Effects of stimulus-response normalization on TRF amplitude. (A) Frontocentral TRF (channel Fz) calculated from 15 min of speech-EEG data using the envelope feature. The plot shows the TRFs calculated using the original, unnormalized data (bold trace), the stimulus features scaled by a factor of 2 (dotted trace) and the neural response scaled by a factor of 2 (dashed trace). (B) The global field power – calculated as the standard deviation across all 128 EEG channels – for the same 3 conditions as in panel (A).

FIGURE 6

Fitting models to small datasets. (A) Forward model (TRF) trained on 15 min of speech-EEG data using the speech envelope feature.
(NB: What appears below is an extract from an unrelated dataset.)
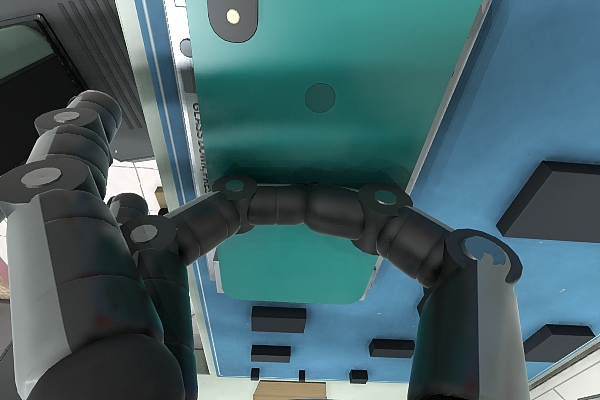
Left, mean cross-validation accuracy (5-fold) for frontocentral channel Fz. Error bars indicate SEM across folds. Middle, mean prediction accuracy (Pearson’s r) at Fz for validation and test sets using optimized regularization parameter. Right, optimized TRF weights at Fz. (B) Forward model trained on only 30 s of the same dataset. Left, mean cross-validation accuracy (5-fold) at Fz. Middle, mean prediction accuracy at Fz for validation and test sets using optimized regularization parameter. Right, optimized TRF weights at Fz.

FIGURE 7

Interpreting TRF weights with sub-optimal regularization. (A) Forward model performance using a limited hyperparameter search in the range [10^–1, 10⁵]. Left, mean prediction accuracy (Pearson’s r) using optimized regularization parameter, averaged across all EEG channels. Error bars indicate SEM across participants. Middle, optimized TRF weights for individual EEG channels. Darker colors indicate more posterior channels. Right, mean cross-validation accuracy as a function or regularization, averaged across participants. The maximal prediction score corresponded to a lambda value of 10^–1. (B) The same data as in panel (A) for a more exhaustive hyperparameter search in the range [10^–7, 10⁵]. This exhaustive search yielded a higher prediction accuracy than in (A), corresponding to an optimal regularization value of 10^–3.